Zahariel stood and lifted the goblet in his hand.

‘To the life tomorrow, cousin,’ he said, raising the goblet in a toast.

In response, Nemiel smiled in resignation and raised his own goblet.

‘To the life tomorrow,’ replied Nemiel, his eyes glistening with tears.

SEVEN

‘Y
OU TAKE THE
trail eastwards,’ said the woodsman.

He led the way on foot down the forest path while Zahariel followed behind him on his destrier. ‘You keep going ’til you reach a piece of clearing just past an old tree that’s hit by lightning. It’s fire-black and split in two down the middle, you can’t miss it. That’s where the gathering party was heading. Course, it could be they never reached it. If they did, you should be able to pick up their tracks from there.’

The man’s name was Narel. Lord Domiel of Endriago had introduced Zahariel to him as he prepared to leave the frightened town through the splintered and heavily barricaded main gates.

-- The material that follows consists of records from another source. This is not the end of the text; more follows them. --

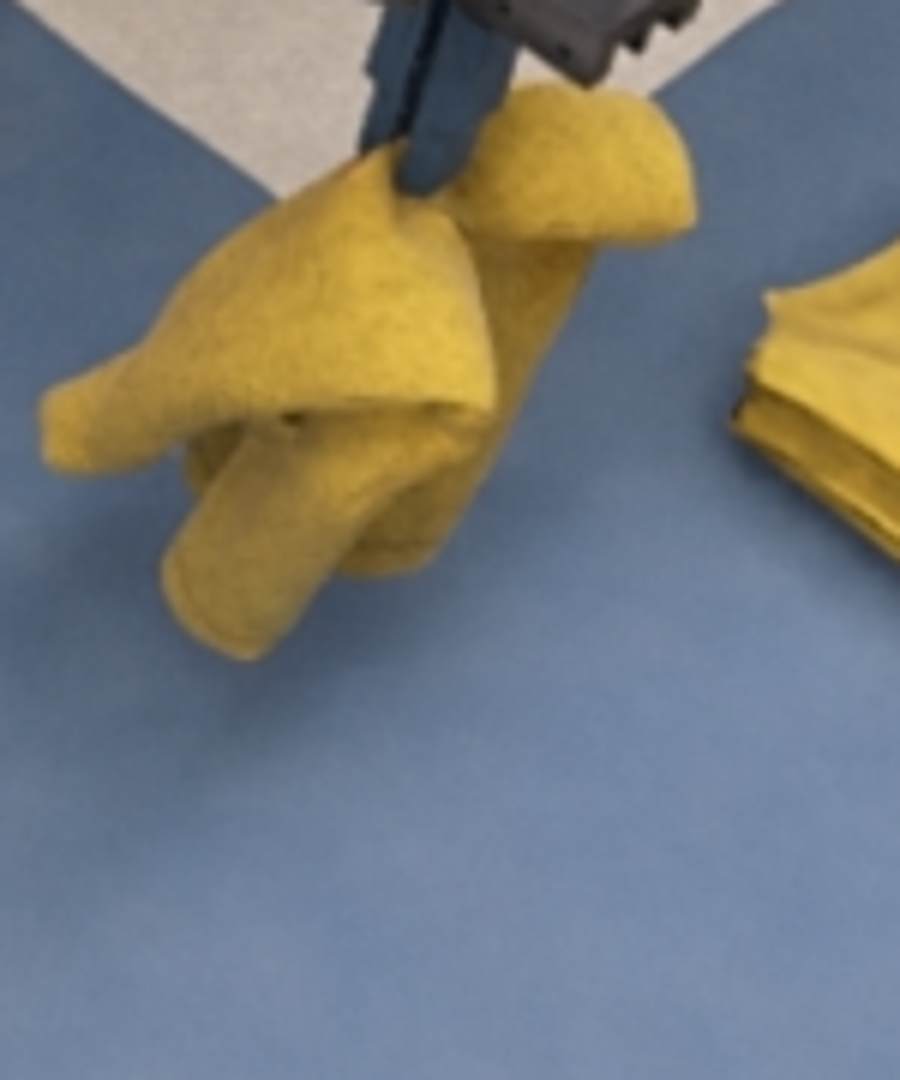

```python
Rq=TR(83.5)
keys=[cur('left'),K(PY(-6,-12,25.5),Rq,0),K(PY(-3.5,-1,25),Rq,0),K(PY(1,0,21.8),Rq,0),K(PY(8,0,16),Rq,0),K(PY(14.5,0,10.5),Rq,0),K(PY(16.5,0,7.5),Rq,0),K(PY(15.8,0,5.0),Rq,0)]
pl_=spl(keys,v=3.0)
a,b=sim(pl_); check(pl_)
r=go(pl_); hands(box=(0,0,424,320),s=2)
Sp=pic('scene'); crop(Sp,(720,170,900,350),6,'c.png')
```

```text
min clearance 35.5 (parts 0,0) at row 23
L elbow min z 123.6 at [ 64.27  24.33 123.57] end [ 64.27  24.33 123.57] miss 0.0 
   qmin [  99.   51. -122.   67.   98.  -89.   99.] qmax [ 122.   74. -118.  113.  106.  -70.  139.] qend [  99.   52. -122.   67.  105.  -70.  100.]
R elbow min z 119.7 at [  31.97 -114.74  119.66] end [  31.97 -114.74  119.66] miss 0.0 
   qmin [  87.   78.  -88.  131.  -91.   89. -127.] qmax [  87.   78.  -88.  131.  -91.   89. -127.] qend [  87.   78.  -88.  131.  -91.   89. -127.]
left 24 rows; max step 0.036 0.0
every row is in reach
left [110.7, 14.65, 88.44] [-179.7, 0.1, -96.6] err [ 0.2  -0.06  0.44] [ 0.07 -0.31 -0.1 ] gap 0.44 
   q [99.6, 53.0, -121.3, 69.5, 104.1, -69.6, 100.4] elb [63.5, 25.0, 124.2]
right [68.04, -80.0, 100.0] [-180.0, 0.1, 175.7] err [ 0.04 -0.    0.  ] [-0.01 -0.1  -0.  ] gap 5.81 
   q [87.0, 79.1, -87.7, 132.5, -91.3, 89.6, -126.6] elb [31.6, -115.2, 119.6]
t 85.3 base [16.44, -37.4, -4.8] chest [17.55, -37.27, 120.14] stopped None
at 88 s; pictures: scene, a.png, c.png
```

Narel was one of the woodsmen who lived in the castle and worked the lands surrounding its walls. Braver than his fellows, he had agreed to lead Zahariel into the forest in search of the beast. Specifically, he had promised to show Zahariel the trail taken by a party of men and women who had failed to return after daring to venture into the forest yesterday to gather much needed firewood and foodstuffs.

‘People told them they was being foolhardy,’ Narel said. ‘They told them they’d likely run into the beast, but what was they to do? They all had youngsters, and plenty of mouths to feed back home. Winter’s coming, and if you want to stay alive you’ve got to gather food and fuel. It’s just the way things are out here. Besides, they was well-armed, and there was a dozen of them all together, so you’d think there’d be safety in numbers. There ain’t no safety in these woods now though, I guess, not from the beast.’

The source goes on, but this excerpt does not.